So, I got one level there. I’m going to go ahead and make a folder, and I’m going to call this ‘m weekly,’ that way I know it’s the M contract, we’re on the weekly. And now what I’m going to do is I’m going to duplicate this. I’m going to slide this over because it didn’t take out that low which was done in an overnight session, but that’s okay; we’ll clean that up here in a minute. So I’m just marking all of these. I don’t really need to put that it’s a low; I know that if I’m coming to it, it’s a low. So I’m just holding down the control and duplicating them. The beautiful thing of doing it like that is it keeps them in the folder, which is nice.
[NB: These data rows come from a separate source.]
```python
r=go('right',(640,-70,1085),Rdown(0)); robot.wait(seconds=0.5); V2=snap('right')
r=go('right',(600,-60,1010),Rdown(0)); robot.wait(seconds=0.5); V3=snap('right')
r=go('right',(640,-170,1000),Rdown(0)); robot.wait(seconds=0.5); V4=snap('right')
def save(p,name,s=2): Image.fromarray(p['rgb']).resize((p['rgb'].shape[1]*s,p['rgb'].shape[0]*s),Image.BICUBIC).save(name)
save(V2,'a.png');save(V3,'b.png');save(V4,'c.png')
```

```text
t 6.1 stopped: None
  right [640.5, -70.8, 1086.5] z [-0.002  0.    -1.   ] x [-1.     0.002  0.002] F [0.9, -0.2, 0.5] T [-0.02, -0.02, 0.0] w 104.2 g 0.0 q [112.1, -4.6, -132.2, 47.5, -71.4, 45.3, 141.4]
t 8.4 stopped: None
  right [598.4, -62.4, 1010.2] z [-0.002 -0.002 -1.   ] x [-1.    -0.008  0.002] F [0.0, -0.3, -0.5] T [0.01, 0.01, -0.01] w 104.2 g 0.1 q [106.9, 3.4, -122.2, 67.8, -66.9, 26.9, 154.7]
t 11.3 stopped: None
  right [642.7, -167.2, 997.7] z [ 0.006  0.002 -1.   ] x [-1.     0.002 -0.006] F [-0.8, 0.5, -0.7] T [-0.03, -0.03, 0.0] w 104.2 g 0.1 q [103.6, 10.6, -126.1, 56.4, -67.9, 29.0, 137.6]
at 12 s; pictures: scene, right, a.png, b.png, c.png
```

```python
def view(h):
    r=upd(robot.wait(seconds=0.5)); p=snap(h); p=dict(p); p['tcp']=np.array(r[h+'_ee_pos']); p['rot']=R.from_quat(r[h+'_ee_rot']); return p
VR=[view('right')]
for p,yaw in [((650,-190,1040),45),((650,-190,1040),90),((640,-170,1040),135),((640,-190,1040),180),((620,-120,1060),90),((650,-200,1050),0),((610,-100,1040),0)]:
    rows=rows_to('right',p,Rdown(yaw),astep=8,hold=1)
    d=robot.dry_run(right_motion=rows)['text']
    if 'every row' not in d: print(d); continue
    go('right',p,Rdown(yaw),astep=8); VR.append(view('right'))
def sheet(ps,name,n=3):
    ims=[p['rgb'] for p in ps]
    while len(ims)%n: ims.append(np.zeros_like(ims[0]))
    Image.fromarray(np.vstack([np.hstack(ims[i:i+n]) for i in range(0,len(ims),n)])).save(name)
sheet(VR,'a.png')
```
So we’re going to go to there.

Next thing I’m going to do is I’m going to turn on, oh, there’s my fair value Gap. All right, so what we’re going to do now is I’m just going to turn on this one little fair value Gap indicator, and I want to know where all of my weekly fair value gaps are. So we’re going to turn this to white. I’m going to call this weekly fair value Gap. Let’s make sure that this thing is snapping to where it needs to. Let’s duplicate that. Let’s bring it to here, put these in my weeklies, duplicate it so it keeps the name ‘weekly fair value Gap.’ Why not? Let’s go and mark these other ones. This is simple enough, takes hardly no time. And look at this, look how many weekly fair value gaps we have below us, amazing, amazing what a move. So let’s just mark all those. Let’s bring this in like this.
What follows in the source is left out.